Hypocalcemia must be corrected before denosumab therapy can be initiated. For patients who are prone to hypocalcemia and mineral metabolism imbalance (such as those with a history of hypoparathyroidism, thyroid surgery, parathyroid surgery, malnutrition, small bowel resection, severe renal insufficiency), clinical monitoring of creatinine and mineral levels is required, and such patients should be instructed to pay attention to the symptoms of hypocalcemia and to supplement adequate amounts of calcium and vitamin D.
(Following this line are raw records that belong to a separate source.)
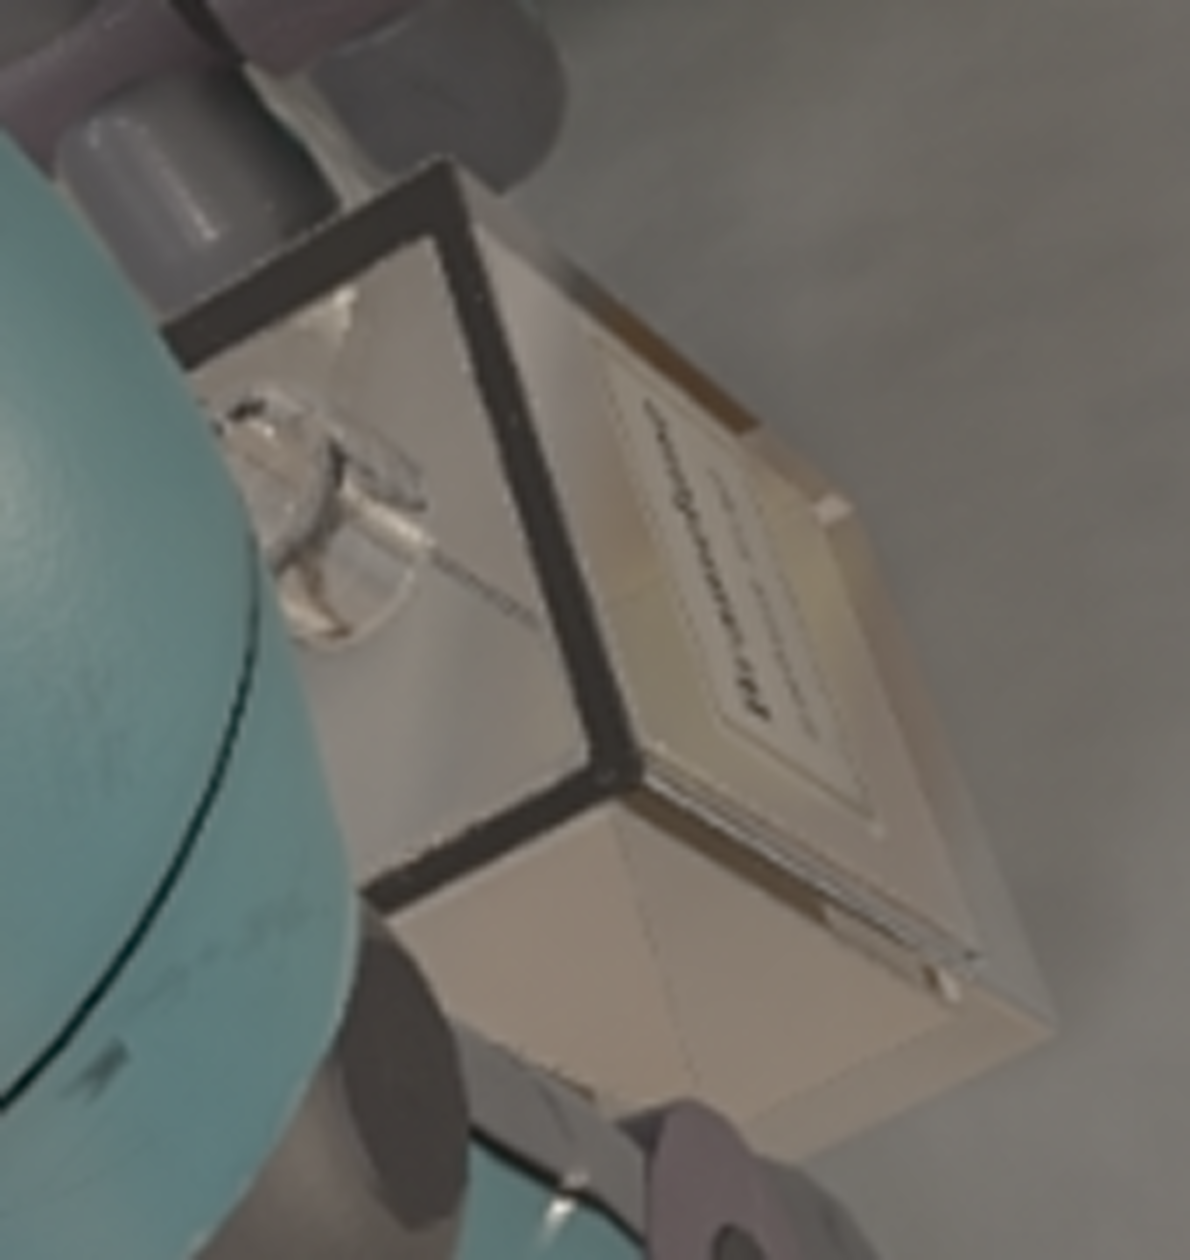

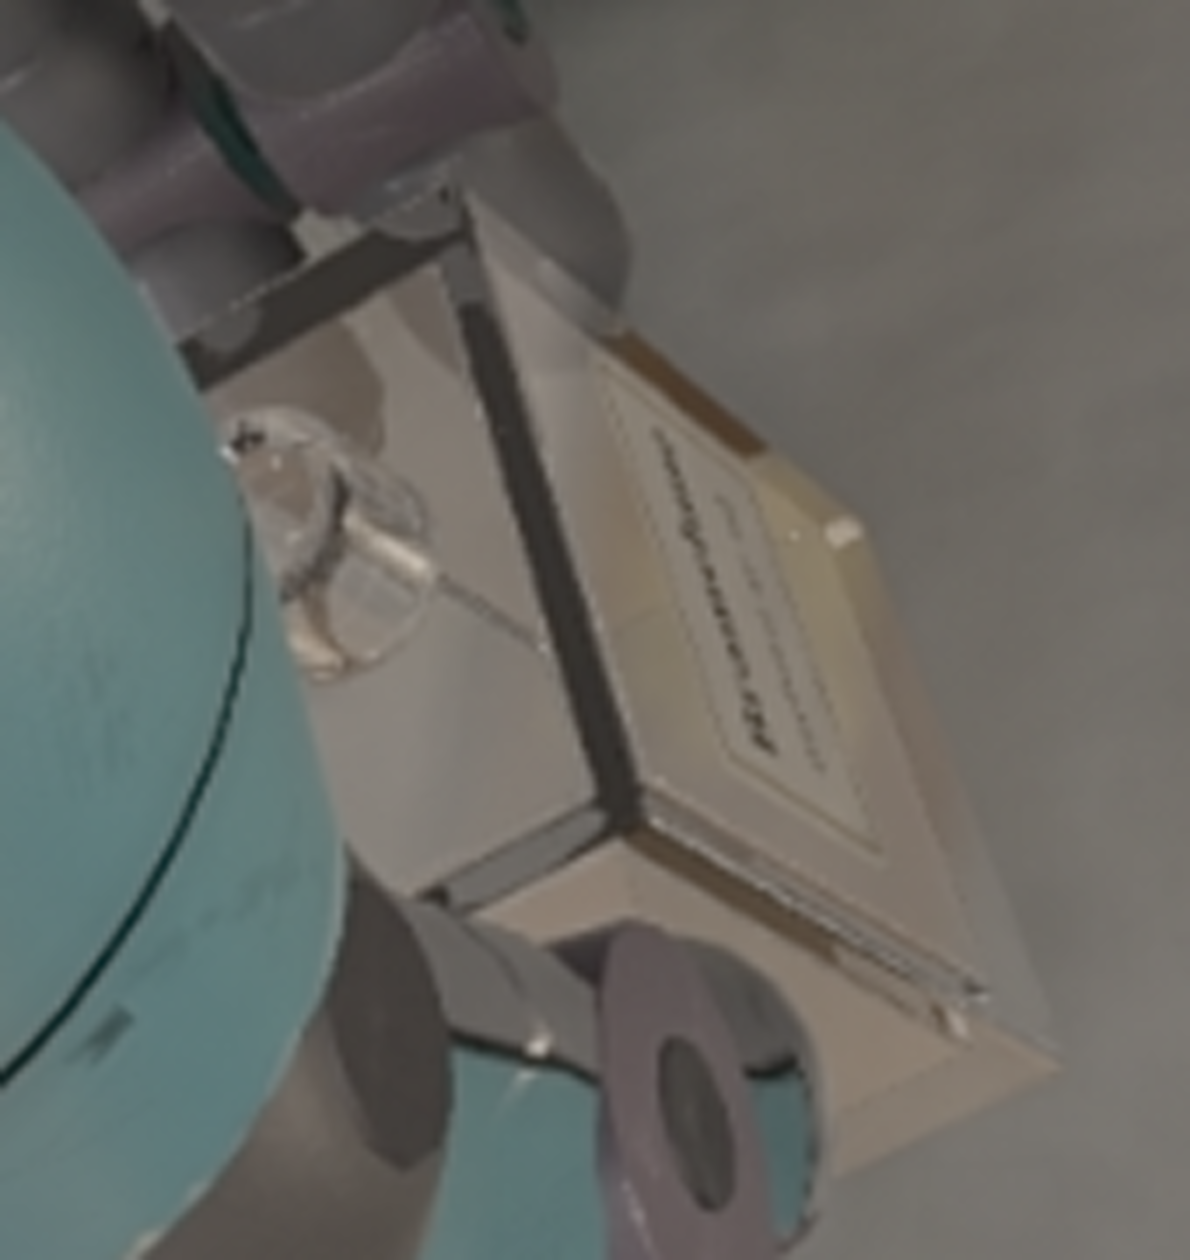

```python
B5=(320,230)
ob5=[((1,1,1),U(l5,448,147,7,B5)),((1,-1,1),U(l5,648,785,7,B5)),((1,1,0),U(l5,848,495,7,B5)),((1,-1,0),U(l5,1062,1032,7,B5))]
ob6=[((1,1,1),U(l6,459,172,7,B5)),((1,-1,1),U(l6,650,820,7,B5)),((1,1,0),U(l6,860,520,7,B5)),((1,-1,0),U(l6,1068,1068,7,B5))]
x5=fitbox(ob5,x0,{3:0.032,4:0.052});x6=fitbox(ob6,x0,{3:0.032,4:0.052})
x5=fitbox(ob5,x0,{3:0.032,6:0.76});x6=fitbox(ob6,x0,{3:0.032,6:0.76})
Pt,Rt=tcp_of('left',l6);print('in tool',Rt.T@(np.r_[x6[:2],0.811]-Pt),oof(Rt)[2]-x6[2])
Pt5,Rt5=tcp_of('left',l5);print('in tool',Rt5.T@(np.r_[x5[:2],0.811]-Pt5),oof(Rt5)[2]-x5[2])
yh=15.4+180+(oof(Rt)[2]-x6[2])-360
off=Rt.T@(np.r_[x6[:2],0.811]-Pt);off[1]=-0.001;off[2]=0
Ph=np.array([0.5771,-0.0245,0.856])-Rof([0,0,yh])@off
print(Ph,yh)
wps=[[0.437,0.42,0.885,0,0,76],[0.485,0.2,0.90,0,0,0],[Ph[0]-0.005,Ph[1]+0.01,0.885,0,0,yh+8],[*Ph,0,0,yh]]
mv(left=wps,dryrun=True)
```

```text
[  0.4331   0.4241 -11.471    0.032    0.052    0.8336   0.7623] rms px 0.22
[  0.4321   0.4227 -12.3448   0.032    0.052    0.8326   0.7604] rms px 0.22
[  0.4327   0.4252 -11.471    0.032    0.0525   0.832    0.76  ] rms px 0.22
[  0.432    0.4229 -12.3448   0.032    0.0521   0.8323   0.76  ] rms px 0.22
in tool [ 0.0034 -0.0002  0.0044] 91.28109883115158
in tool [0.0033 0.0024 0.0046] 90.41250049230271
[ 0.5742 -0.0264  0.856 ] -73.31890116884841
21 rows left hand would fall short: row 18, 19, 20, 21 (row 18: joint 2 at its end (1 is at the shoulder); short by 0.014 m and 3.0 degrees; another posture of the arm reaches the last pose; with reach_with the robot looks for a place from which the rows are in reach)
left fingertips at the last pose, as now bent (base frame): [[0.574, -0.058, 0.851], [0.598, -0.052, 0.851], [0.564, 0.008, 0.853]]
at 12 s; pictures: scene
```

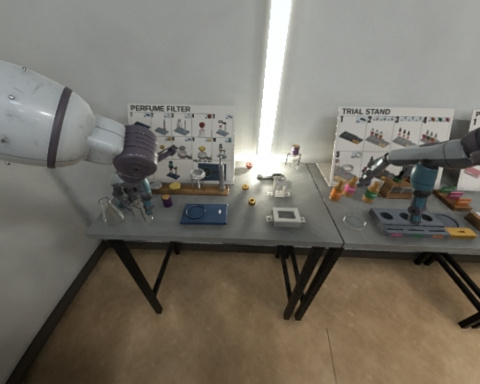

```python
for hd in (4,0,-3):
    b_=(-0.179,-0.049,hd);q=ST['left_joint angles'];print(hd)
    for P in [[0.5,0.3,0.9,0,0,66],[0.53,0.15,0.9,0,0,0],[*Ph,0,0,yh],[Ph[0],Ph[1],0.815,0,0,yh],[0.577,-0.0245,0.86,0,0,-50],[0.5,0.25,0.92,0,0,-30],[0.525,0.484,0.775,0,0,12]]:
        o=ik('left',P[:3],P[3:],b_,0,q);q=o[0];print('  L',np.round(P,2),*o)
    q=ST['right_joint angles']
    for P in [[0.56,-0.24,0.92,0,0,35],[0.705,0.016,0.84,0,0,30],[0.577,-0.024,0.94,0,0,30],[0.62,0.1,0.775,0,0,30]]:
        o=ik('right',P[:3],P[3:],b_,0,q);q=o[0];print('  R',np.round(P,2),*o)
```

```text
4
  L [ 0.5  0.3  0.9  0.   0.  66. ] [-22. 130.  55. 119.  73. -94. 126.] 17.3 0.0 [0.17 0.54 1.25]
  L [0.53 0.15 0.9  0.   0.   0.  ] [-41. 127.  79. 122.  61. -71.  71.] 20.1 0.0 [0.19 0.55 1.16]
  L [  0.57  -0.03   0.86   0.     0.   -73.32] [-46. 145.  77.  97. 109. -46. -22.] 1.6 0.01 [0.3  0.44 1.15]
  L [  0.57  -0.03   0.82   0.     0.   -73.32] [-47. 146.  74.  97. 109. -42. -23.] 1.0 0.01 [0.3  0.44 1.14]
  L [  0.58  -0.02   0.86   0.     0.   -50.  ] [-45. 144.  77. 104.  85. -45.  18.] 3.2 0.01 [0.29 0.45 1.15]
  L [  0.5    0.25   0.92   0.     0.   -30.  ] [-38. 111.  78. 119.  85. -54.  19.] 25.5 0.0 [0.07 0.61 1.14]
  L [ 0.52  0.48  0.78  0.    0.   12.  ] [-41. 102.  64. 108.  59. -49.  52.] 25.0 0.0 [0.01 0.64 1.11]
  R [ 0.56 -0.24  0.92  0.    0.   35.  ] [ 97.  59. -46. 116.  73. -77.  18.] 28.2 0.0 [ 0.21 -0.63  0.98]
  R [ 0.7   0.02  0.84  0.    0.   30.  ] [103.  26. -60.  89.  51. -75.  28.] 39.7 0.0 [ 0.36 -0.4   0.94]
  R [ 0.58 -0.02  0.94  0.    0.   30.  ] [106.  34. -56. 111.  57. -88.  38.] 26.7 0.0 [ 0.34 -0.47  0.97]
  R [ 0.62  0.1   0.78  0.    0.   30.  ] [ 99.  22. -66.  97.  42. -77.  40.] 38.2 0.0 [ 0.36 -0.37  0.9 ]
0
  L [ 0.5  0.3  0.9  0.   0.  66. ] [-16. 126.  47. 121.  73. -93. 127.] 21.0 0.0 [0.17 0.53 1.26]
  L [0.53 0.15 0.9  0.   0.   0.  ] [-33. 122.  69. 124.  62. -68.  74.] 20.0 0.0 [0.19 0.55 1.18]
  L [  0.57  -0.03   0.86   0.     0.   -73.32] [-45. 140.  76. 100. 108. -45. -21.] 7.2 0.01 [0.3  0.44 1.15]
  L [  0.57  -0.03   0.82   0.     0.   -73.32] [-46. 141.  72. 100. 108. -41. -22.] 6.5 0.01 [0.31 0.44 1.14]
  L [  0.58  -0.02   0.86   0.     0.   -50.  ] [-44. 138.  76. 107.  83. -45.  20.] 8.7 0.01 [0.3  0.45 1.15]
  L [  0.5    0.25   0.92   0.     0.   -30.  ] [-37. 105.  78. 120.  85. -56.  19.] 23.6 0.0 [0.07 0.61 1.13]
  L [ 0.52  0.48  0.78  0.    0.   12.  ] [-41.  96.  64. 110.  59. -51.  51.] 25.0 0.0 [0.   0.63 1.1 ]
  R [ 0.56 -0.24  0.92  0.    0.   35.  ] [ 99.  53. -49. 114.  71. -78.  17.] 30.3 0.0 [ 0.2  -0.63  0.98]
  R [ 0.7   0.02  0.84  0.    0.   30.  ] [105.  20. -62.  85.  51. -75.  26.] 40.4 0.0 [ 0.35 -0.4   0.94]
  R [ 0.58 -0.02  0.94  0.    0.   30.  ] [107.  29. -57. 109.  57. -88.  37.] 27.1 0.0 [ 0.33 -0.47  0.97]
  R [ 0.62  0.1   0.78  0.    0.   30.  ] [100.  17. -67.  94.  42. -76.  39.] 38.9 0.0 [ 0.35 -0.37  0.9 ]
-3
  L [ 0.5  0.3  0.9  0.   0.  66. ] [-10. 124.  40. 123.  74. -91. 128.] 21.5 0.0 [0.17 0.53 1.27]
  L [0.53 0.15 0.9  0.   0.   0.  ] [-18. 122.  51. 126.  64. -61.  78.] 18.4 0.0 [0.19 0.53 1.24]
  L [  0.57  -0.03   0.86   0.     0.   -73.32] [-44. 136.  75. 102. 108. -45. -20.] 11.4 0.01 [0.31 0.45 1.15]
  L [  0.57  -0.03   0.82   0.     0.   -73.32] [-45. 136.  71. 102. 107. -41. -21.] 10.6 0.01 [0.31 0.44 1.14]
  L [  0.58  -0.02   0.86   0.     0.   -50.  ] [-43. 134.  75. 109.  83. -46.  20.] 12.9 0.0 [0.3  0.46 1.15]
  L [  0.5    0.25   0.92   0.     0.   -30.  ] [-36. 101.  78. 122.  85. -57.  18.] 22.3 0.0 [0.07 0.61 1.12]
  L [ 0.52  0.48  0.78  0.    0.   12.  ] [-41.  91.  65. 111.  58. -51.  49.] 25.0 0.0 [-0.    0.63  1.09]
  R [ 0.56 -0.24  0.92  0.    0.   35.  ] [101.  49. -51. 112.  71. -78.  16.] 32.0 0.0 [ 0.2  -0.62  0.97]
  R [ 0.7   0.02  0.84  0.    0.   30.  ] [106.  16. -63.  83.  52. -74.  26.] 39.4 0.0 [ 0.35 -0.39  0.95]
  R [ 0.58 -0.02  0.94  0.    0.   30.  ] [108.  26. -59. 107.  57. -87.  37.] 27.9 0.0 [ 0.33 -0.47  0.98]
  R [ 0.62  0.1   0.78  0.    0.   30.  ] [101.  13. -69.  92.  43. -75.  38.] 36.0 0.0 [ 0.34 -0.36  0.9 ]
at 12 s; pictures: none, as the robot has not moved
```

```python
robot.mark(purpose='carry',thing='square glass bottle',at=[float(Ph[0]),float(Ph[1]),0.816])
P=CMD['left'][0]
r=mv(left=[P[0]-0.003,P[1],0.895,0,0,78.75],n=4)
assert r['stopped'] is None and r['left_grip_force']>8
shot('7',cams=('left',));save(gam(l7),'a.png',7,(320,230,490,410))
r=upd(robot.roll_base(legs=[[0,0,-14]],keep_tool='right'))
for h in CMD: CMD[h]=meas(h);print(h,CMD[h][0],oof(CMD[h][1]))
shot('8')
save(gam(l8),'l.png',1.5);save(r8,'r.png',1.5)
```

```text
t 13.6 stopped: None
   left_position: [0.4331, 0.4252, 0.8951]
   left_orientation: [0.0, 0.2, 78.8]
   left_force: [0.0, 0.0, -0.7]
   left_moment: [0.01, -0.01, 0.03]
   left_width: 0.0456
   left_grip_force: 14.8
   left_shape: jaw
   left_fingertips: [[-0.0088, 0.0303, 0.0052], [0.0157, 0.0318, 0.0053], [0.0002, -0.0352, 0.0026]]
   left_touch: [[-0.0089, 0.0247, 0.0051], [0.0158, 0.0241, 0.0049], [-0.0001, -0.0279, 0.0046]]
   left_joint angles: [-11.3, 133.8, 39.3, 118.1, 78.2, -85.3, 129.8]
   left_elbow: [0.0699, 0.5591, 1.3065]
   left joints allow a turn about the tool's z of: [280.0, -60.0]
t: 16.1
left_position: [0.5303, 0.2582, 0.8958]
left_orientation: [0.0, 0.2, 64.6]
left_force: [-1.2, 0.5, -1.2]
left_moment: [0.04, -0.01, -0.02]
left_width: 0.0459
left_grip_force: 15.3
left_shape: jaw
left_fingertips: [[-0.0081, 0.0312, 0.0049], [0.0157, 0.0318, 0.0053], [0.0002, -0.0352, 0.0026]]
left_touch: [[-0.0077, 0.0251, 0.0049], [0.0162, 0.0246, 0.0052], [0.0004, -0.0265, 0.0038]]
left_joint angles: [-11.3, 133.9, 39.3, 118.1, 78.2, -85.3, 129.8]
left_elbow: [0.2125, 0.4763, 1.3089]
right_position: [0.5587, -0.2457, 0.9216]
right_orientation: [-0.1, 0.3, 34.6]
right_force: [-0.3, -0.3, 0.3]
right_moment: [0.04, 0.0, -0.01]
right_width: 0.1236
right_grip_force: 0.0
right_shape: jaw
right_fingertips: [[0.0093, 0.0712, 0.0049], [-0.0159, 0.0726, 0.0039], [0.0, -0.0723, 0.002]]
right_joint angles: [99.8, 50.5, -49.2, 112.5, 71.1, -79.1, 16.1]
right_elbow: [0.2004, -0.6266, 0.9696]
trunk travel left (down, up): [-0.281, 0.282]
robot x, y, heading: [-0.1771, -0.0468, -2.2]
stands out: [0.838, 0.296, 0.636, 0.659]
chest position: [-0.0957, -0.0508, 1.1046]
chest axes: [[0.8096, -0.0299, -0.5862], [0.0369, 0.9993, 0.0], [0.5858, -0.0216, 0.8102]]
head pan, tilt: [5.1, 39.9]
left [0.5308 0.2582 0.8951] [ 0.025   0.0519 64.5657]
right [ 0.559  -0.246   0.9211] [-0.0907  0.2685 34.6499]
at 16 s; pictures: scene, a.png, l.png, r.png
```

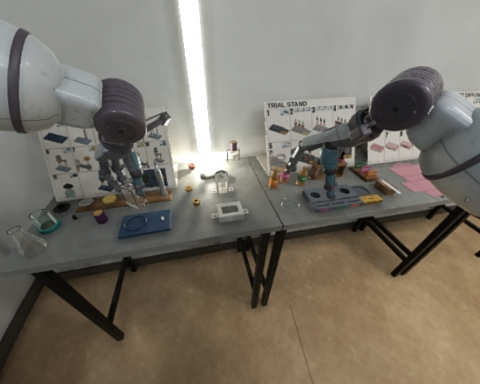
Patients who are concurrently taking immunosuppressants or have compromised immune systems may be at increased risk of serious infections, and physicians need to fully consider the benefit-risk ratio before prescribing denosumab to such patients. Physicians should evaluate the need to continue denosumab therapy in patients who develop serious infections while taking denosumab.

Osteonecrosis of the jaw often occurs with tooth extraction and local infection that delays healing. Routine oral examinations should be performed before starting treatment, and good oral hygiene should be maintained after treatment begins. If a patient develops osteonecrosis of the jaw, treatment for osteonecrosis of the jaw may worsen the condition, and discontinuation of the medication should be considered at this time.